Ainda no documento enviado à CPI, a SPE detalha que a equipe técnica levantou que “muitos países haviam experimentado várias semanas (ou até 3 meses como no caso da França) de baixíssimas taxas de contaminação após a primeira onda, havendo indicação de que a segunda onda estaria fortemente associada ao inverno rigoroso do hemisfério norte, também porque não se tinham evidências consolidadas de reinfecções e novas cepas”.

“Diante disso, a expectativa era de que o Brasil (que, de meados de outubro a meados de novembro, registrava tendência de queda nos casos) seguiria padrão semelhante e gozaria de algumas semanas ou meses de queda e ameaça de repique somente no inverno de 2021, possivelmente, com uma segunda onda branda em função do inverno pouco rigoroso e geograficamente limitado no Brasil”, afirmou o documento.

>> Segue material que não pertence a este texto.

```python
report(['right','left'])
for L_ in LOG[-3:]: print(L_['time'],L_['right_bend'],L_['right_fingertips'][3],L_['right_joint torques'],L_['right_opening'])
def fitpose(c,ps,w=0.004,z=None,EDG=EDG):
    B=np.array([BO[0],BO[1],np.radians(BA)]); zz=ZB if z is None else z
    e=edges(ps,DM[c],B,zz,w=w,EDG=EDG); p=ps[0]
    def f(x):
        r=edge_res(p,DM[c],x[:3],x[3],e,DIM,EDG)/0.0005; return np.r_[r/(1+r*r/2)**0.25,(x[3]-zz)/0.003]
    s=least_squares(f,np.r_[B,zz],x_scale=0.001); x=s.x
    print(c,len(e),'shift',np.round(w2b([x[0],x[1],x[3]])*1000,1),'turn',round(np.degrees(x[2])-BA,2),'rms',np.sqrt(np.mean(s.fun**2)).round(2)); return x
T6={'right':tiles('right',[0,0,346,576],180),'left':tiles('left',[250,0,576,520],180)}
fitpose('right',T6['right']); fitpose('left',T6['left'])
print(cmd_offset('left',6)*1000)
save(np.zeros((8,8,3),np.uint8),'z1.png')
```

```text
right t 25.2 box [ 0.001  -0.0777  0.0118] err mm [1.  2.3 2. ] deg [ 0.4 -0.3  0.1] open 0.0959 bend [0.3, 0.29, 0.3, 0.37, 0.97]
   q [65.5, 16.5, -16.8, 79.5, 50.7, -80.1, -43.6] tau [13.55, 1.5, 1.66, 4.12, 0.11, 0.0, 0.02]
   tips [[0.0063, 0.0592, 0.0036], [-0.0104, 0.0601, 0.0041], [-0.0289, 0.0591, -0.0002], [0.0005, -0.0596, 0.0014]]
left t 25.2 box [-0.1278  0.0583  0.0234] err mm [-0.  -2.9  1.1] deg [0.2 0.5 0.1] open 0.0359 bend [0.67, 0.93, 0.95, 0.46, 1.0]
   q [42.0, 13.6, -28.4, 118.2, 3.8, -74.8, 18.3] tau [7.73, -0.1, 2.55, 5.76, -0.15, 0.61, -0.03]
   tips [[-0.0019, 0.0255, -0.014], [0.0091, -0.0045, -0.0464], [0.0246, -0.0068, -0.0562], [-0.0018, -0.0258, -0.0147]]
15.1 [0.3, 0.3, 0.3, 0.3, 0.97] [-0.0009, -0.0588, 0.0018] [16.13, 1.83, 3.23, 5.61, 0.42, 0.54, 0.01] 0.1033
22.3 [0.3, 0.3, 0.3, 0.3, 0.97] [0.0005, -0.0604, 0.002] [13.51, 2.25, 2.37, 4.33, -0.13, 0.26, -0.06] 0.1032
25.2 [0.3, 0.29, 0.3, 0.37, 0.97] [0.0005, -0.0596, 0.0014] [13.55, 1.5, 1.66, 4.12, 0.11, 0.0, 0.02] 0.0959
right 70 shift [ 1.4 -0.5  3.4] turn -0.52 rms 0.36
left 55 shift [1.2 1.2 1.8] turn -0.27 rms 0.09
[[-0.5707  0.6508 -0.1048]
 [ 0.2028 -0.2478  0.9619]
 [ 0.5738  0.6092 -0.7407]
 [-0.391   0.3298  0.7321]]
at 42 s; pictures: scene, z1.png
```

A secretaria pontuou, ainda, os resultados anunciados pela Pfizer no início de novembro, com estudos da fase 3 da vacina. O imunizante só foi adquirido pelo governo brasileiro em 8 de março deste ano, após muita pressão.

Assim, no documento, a SPE afirmou que diante dos estudos descritos, “resumidamente: altas prevalências, limiares de imunidade coletiva revisados, indicação de queda e distância da chegada do inverno (no hemisfério sul), ausência de fatos novos relevantes como nova cepas de maior transmissibilidade e expectativa positiva do início da vacinação”, o secretário fez o comentário a respeito da "baixíssima" possibilidade de recrudescimento da pandemia no Brasil.

Entretanto, conforme ressaltado, em janeiro deste ano, “em função da reversão da tendência de queda de casos que se verificava em outubro-novembro/2020”, o secretário corrigiu sua fala em uma apresentação, com pedido de desculpas. “Deve-se salientar que erros e acertos fazem parte de todas e quaisquer projeções econômicas, o que é sabido e comumente no meio técnico-científico”, ressaltou a Secretaria de Política Econômica.